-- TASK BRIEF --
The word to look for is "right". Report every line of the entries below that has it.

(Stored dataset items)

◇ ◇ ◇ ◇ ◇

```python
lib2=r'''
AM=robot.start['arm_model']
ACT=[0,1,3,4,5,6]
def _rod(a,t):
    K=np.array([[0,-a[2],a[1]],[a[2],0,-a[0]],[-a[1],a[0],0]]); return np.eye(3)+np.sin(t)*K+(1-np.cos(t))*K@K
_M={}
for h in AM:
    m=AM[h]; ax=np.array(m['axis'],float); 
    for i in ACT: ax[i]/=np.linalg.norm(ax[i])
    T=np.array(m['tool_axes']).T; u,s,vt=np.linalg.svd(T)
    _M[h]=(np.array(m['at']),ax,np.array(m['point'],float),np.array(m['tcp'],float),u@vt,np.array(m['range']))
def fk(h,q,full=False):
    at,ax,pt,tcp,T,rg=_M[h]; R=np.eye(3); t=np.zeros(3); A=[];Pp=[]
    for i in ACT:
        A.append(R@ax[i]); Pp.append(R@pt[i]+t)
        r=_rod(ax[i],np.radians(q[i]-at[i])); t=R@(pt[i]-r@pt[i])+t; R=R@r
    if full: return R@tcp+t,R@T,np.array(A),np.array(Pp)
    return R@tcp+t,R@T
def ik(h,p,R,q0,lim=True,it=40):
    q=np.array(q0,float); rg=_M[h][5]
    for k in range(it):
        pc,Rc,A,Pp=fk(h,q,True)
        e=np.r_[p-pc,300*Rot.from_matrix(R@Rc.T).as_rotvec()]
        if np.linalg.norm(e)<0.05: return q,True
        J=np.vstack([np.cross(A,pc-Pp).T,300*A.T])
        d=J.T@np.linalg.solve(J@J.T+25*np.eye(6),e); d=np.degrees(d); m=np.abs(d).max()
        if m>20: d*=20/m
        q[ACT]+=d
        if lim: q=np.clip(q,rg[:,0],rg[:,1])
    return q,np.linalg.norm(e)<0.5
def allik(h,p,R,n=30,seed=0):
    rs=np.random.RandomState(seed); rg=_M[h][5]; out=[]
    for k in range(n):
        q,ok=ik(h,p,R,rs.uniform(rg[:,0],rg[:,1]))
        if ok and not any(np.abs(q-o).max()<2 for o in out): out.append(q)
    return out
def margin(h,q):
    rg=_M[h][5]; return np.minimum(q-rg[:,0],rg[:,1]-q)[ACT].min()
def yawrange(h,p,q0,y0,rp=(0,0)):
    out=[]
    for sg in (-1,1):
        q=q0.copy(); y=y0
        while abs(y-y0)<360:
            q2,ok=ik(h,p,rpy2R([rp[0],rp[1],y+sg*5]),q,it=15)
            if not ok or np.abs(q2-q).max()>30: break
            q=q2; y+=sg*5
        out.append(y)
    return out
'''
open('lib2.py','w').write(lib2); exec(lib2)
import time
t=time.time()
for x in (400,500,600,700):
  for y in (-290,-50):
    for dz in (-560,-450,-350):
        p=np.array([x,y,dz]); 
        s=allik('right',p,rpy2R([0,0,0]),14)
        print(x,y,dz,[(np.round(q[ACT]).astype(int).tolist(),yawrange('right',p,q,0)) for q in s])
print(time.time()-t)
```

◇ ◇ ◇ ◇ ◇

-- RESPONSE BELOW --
        s=allik('right',p,rpy2R([0,0,0]),14)
        print(x,y,dz,[(np.round(q[ACT]).astype(int).tolist(),yawrange('right',p,q,0)) for q in s])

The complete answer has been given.